Сумерки стягивались вокруг моего огня. Это время французы называют между волком и собакой. Призрачный свет. Наверное, от увлечения таким же предостерегали авторы тибетской книги. Но фотографы как раз любят его. Эти люди разрываются между документальной ясностью и художественной размытостью. Четкость и ясность фотографии в конце концов раздражает и утомляет. Есть в этом что-то тупое и пошлое. Фотограф мечтает машину одолеть, преодолеть. И тут ему на помощь и приходят сумерки, является существо – то ли собака, то ли волк. В сумерках таятся возможности. Силуэт прохожего похож на памятник. А памятник – на прохожего. Фотограф ликует! Вот оно! Машина художественно пишет, то есть изображает, преображает эту действительность так, что зрителю будут мерещиться всякие вещи и открываться таинственные миры… Но наутро неизбежно разочарование. Все-таки автор сумерек, хозяин волка и собаки – не ты. Ты лишь жалкий соглядатай. Или не жалкий, а именитый, весь в медалях выставок-конкурсов, весь в дорогих камерах и объективах, но соглядатай, регистратор. И машина – твое проклятие. И какая-нибудь одна прекрасная стихотворная строчка значит больше, чем пачка волшебных пейзажей. Потому что стихотворная строчка сотворена полностью, от первой буквы до последней нечаянной точки, больше похожей на песчинку, соринку.
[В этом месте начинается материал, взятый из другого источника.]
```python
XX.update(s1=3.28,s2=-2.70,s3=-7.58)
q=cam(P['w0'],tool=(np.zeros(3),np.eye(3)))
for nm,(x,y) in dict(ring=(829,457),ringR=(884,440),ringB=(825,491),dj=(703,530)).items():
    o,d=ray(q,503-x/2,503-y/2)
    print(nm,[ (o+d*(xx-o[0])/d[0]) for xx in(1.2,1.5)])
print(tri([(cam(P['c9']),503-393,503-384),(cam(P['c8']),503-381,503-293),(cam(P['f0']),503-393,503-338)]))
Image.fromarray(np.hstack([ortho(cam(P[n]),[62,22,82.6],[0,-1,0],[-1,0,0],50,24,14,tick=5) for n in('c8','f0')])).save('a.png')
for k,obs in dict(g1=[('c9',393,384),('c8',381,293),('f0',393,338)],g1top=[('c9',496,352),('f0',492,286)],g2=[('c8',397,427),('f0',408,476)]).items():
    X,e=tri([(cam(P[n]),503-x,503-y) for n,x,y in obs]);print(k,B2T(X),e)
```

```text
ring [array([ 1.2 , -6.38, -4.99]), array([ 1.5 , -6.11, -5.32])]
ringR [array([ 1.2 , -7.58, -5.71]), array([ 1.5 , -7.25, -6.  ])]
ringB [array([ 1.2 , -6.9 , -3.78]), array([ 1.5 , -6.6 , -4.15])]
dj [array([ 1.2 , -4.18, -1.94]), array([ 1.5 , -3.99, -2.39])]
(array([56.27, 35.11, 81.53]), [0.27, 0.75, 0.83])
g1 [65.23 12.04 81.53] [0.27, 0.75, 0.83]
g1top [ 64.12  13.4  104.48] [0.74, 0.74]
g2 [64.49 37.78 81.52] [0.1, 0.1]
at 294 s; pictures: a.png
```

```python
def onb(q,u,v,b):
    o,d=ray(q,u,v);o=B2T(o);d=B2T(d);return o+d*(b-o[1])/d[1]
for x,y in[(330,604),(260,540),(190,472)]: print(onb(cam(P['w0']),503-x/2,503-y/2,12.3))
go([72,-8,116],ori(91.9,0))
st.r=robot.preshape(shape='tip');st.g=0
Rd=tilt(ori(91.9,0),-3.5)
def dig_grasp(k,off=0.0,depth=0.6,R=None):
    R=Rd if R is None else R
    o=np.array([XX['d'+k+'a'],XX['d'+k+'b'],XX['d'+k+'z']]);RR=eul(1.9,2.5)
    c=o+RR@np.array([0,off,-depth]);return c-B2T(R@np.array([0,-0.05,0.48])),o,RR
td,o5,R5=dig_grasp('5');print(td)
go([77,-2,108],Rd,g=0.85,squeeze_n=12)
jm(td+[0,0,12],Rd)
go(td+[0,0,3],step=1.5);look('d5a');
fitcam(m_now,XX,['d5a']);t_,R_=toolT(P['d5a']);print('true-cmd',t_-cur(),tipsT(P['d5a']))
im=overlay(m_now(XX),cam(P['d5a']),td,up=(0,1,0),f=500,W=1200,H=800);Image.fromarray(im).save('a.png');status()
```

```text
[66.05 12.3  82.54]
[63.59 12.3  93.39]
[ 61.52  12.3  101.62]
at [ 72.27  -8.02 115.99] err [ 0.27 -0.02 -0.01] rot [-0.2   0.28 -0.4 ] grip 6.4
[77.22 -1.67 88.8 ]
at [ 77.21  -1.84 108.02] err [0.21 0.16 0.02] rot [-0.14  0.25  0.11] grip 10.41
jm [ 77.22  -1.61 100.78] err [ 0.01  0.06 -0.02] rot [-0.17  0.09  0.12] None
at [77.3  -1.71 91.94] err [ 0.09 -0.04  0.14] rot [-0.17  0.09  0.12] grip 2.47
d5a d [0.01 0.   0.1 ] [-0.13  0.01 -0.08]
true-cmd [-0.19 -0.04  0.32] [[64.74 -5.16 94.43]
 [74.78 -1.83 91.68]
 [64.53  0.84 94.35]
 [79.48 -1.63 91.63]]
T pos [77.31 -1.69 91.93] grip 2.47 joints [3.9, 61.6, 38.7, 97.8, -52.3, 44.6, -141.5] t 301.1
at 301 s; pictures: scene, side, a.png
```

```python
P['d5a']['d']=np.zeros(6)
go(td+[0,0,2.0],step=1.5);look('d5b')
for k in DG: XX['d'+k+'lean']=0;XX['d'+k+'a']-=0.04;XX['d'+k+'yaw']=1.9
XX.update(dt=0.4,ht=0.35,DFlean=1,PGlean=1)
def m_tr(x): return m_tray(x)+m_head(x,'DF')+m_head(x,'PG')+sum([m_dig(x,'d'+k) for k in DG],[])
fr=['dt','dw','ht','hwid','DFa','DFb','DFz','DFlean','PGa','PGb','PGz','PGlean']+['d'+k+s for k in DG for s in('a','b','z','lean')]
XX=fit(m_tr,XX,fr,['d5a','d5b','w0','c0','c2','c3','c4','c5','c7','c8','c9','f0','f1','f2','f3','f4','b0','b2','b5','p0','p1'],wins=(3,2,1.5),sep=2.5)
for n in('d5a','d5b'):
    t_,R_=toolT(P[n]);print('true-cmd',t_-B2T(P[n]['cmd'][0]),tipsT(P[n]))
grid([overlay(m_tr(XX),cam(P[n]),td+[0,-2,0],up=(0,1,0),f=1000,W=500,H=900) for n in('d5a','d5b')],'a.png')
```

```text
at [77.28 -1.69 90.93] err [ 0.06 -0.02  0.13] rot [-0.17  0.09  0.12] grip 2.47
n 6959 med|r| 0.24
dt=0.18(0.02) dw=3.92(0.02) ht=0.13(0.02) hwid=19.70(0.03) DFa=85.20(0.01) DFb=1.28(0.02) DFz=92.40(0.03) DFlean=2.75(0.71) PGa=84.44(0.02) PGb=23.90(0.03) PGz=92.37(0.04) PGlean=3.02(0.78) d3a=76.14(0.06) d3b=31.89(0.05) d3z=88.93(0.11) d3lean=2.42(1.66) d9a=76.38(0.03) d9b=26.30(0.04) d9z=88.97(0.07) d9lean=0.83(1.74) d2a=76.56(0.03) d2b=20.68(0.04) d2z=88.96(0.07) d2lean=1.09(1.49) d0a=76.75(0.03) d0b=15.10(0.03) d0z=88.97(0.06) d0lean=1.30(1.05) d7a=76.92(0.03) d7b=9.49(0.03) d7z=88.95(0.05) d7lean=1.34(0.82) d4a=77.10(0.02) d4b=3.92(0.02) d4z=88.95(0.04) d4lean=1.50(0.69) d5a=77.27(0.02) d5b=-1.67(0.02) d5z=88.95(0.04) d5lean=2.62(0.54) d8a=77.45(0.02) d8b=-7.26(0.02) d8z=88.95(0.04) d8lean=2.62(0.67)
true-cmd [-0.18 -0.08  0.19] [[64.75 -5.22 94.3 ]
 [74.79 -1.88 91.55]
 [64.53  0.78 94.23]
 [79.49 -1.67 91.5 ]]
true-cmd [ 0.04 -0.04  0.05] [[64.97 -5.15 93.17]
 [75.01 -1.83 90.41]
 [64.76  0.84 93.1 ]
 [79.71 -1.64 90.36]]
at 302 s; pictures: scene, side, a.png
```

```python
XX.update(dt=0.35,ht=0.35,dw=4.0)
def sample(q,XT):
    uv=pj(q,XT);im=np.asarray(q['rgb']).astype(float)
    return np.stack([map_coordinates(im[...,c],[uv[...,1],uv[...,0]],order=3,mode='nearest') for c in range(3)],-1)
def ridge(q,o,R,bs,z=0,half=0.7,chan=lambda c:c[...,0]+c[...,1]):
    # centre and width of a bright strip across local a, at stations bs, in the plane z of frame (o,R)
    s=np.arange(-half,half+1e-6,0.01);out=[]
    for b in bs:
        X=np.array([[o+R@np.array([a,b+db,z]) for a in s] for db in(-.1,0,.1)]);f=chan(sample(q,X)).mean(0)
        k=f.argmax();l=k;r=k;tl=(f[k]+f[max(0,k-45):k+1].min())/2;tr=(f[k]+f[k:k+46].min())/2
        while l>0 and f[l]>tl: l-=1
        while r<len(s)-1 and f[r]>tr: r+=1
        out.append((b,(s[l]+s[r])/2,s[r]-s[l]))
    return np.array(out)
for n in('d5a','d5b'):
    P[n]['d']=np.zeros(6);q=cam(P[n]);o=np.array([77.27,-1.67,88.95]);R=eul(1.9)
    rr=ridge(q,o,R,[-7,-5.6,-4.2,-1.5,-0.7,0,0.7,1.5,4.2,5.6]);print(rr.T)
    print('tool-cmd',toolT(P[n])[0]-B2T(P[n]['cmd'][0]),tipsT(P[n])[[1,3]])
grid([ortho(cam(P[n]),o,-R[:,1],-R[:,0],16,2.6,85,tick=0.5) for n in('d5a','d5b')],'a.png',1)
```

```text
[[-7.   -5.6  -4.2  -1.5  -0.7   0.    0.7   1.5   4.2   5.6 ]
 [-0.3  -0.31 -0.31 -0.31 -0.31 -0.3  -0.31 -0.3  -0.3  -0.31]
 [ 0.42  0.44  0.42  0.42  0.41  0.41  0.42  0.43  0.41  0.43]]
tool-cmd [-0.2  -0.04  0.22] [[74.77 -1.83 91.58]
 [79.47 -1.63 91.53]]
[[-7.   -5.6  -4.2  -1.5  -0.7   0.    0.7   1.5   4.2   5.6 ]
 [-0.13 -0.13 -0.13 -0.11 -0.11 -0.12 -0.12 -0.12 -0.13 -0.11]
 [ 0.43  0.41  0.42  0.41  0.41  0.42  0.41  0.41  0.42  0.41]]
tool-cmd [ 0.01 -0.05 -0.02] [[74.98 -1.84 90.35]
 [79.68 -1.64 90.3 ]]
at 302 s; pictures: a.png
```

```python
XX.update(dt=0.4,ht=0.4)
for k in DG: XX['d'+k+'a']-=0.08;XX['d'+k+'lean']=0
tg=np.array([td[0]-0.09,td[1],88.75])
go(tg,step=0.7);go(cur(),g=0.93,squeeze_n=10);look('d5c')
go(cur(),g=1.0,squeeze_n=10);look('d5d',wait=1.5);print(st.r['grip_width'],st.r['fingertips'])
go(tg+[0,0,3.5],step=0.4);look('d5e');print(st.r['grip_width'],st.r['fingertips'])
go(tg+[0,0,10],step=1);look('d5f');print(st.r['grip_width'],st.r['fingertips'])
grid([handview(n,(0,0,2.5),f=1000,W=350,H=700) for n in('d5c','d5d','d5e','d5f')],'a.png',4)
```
Между волком и собакой и сам фотограф. Но, скорее всего, он – собака, хотя и чувствует временами себя волком.

Утром, едва чистый свет потек по рукавам праздничных рубах, все сомнения были напрочь забыты. Хотя уже горел костер и в котелках дымилась вода из Городца, довольно сильно затянутого льдом в одну ночь. После морозной ночи, беспрестанного верчения с боку на бок, хотелось погреться у огня и поскорее напиться крепкого чая. Но солнце, как-то внезапно открывшееся на востоке, – хотя ведь гадатели Гидрометцентра предупреждали! – да, но под утро небо как-то клубилось и ничего не обещало, – солнце влекло за собой.